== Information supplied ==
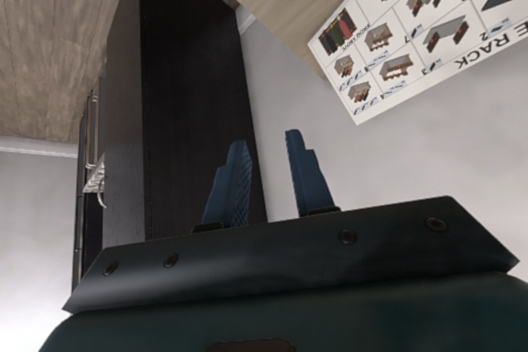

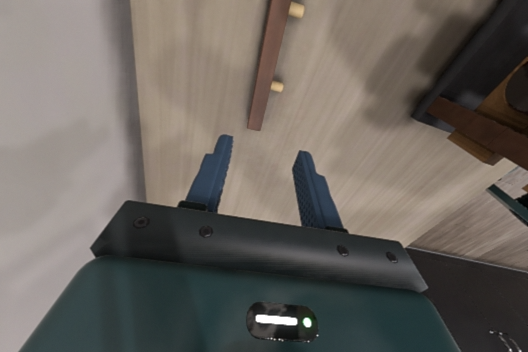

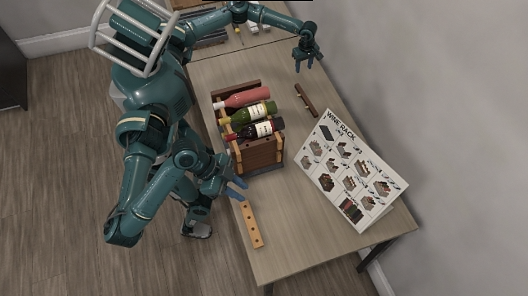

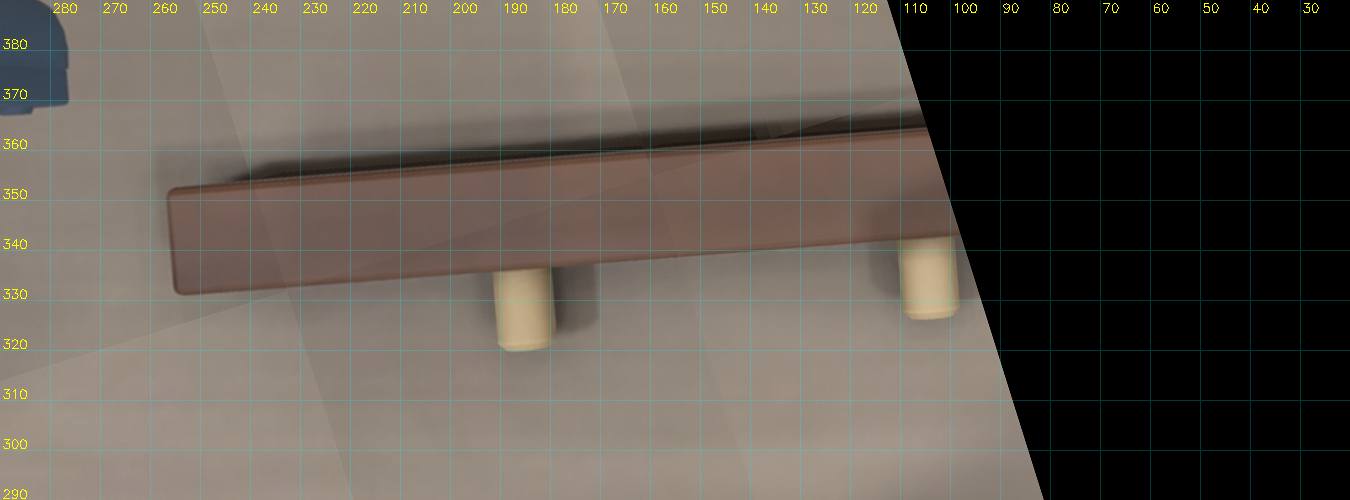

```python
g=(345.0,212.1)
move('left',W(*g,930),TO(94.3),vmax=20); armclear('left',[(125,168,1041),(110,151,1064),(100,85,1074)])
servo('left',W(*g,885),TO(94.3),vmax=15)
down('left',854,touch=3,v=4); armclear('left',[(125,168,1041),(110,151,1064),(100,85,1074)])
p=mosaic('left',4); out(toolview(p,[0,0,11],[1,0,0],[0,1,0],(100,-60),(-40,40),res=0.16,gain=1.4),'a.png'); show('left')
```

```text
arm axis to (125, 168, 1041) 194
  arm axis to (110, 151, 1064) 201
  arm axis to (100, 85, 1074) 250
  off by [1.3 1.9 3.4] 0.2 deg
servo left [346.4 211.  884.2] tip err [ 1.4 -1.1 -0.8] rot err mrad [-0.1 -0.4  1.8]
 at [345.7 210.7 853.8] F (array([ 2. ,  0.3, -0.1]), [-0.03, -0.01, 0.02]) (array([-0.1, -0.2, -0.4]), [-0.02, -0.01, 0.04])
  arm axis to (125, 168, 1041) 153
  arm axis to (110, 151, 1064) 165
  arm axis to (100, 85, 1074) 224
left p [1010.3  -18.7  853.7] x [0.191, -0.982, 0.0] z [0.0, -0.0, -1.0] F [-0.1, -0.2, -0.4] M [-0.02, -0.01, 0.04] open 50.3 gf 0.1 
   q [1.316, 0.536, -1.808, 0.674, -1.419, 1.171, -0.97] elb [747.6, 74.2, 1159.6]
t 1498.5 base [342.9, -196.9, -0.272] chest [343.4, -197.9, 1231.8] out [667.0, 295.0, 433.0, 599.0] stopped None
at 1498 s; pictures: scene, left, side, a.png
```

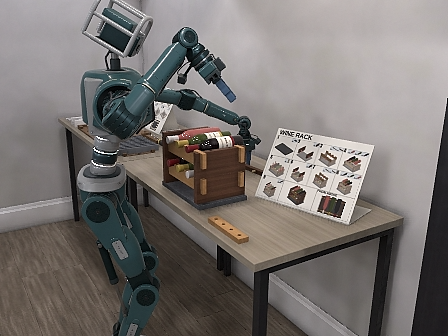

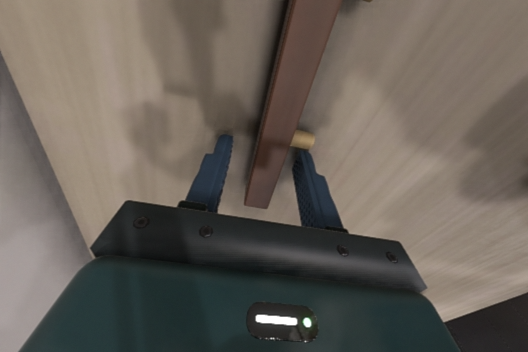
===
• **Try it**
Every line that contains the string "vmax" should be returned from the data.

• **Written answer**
move('left',W(*g,930),TO(94.3),vmax=20); armclear('left',[(125,168,1041),(110,151,1064),(100,85,1074)])
servo('left',W(*g,885),TO(94.3),vmax=15)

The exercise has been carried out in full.